HGTV is perfect for entertainment…but not so much when learning the realities of fix & flips. Here’s what’s wrong.

Do you know why fixing & flipping homes are more popular than ever? It’s HGTV! We’re overloaded with these fix & flip shows that cram a $100,000 profit deal into a half-hour segment. It looks so fun and easy. Unfortunately, in this case, looks are incredibly deceiving. Fix & flips can be all those things, it’s true, but that’s not the whole story.

In truth, HGTV reality shows get more wrong than right. They focus on the wrong age groups, pretend budgets don’t need to be followed, completely gloss over the complexity of the real estate market, and sometimes don’t even show a real fix & flip! 

It’s enough to make your head spin if you’re an actual real estate investor. So let’s dive into breaking some of these misleading marketing tactics up and talk about the truth of fix & flip investing, for better or worse. 

It Skews the Age of Real Estate Investors

Watching any of these fix & flip shows, it’d be easy to assume all us investors are young, hot married couples with closets full of flannel shirts and skinny jeans. The truth is that most successful real estate investors aren’t in their early thirties and making a go of it. Statistically, it’s more likely that real estate investing has become a post-retirement career or has taken a lot of years for it to become successful. 

Here’s the latest data showing what percent of homeowners doing renovations belong to each generation. Of course, not all these are flippers, but it still gives us a good idea:

Generation Percentage of Overall Real Estate Investors
Gen Z 0.2%
Millennial 12%
Gen X 32%
Baby Boomer 52%
Senior 3%

Source: https://www.statista.com/statistics/449537/us-homeowners-comparison-by-age-group/

I don’t show you this to deter you from getting into flipping if you’re younger; far from it. I think successful real estate investing comes from being business savvy and understanding the market more than it does hitting a certain number of candles on your birthday cake.

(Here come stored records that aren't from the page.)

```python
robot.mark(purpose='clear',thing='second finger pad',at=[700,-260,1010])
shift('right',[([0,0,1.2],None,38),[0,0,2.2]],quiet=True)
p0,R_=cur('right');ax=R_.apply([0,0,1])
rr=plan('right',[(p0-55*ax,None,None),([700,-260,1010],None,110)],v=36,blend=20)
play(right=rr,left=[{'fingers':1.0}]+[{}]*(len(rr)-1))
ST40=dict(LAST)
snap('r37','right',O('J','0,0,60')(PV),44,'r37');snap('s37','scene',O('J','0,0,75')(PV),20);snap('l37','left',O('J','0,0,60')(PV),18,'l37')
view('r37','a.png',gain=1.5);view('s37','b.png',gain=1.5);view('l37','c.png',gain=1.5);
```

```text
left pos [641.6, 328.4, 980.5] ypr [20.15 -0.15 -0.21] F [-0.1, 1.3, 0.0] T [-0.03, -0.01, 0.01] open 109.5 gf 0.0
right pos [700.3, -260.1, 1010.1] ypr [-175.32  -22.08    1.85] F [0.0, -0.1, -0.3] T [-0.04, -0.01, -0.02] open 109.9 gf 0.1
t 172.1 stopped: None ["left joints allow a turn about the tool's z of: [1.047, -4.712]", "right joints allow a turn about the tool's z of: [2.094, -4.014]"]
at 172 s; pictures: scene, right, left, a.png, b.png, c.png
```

Instead, this little fun fact is more for my readers who thought it might be too late to start real estate investing. It’s never too late, and chances are that your years of experience will only improve your chances of becoming successful.  

It Pretends that Finding Deals is Effortless

Those episodes feel like they’re skipping to the last chapter of a book or the final 20 minutes of a movie! They’ve left out most of the actual work and effort that goes into making a deal happen. Most fix & flippers aren’t successful because they can’t find deals – not because things go wrong with rehab or funding (although those do pop up).

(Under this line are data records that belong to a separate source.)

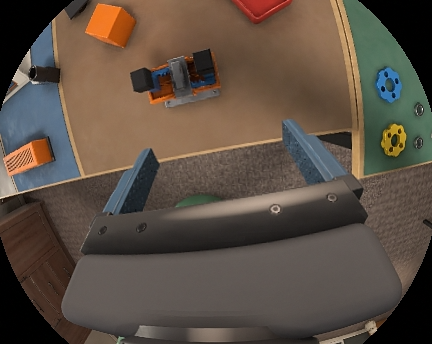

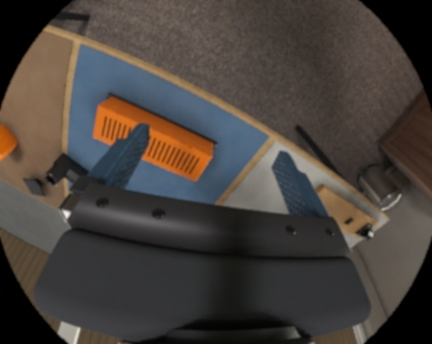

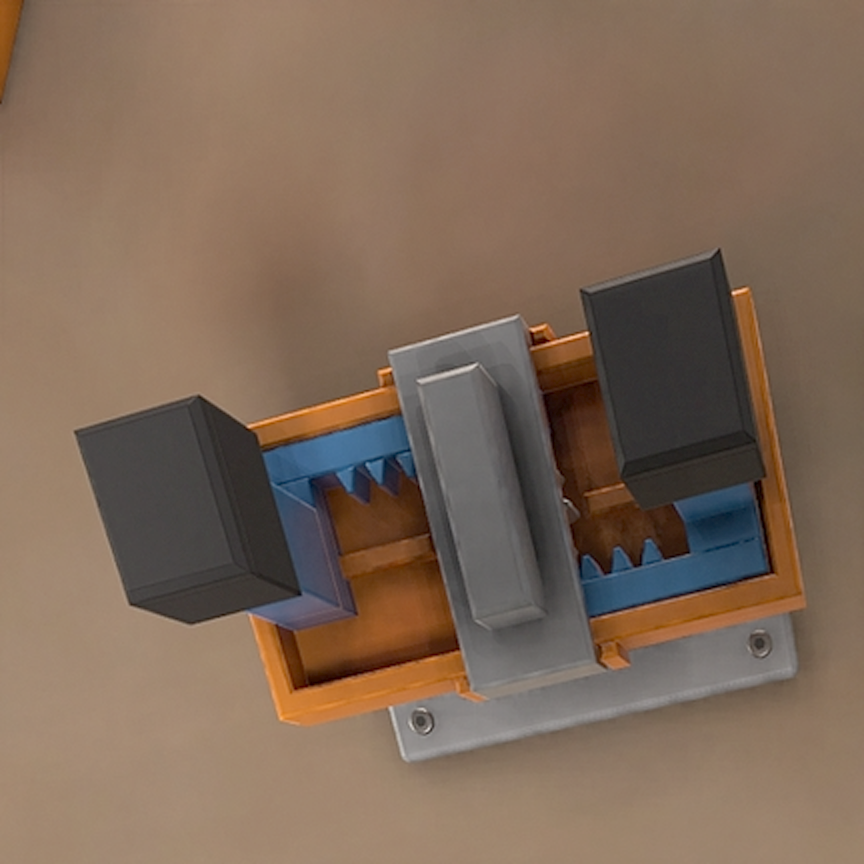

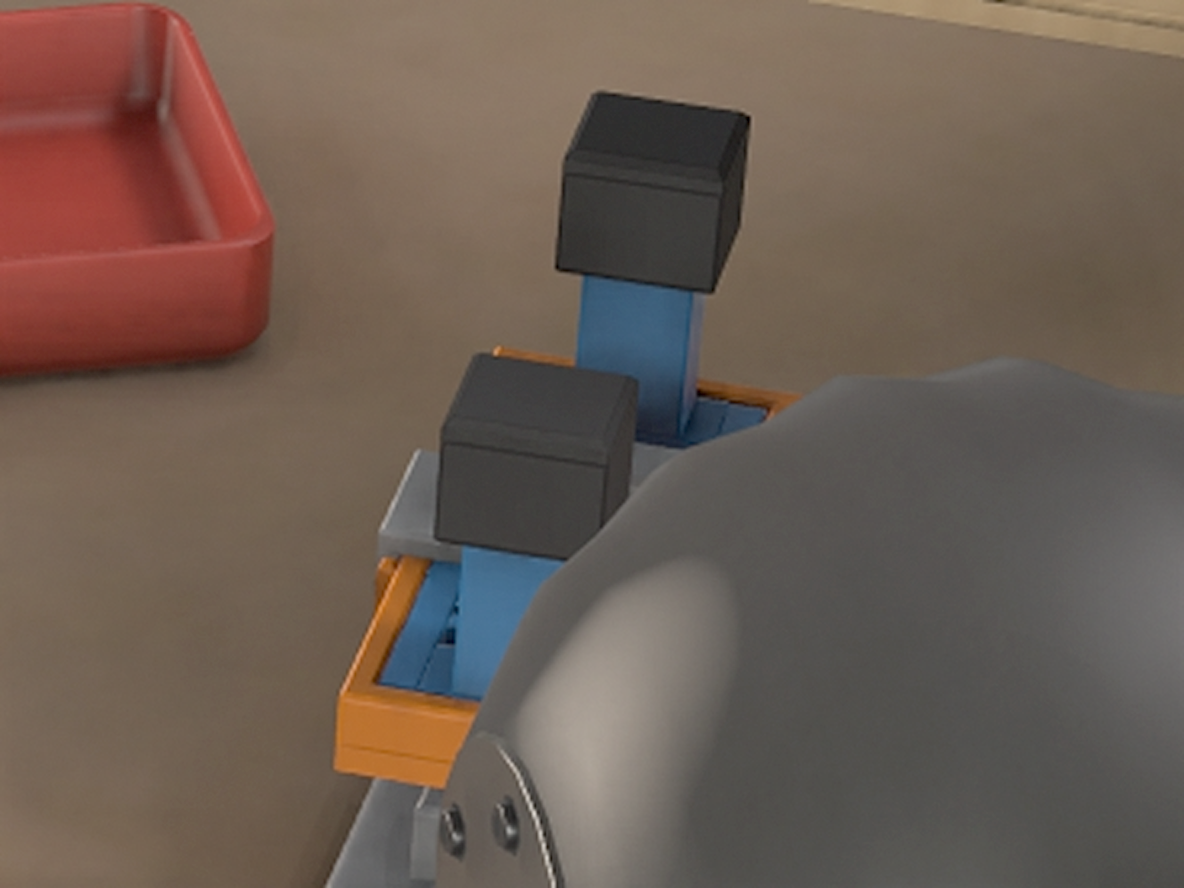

Luckily, I’ve got a tried and true method for sourcing deals off the MLS that you can use called Driving for Dollars. Just don’t let HGTV know about it. 

It Frames Problems as Easily Solvable

Most new fix & flippers don’t get that they’re not really in the real estate business; they’re in the problem-solving business. So when these half-hour shows add in “adversity,” it’s far from what it’s like in the real world. They make a phone call, and the problem magically goes away. Meanwhile, for you and me, it could be a week-long headache that actually may tank the deal in the end.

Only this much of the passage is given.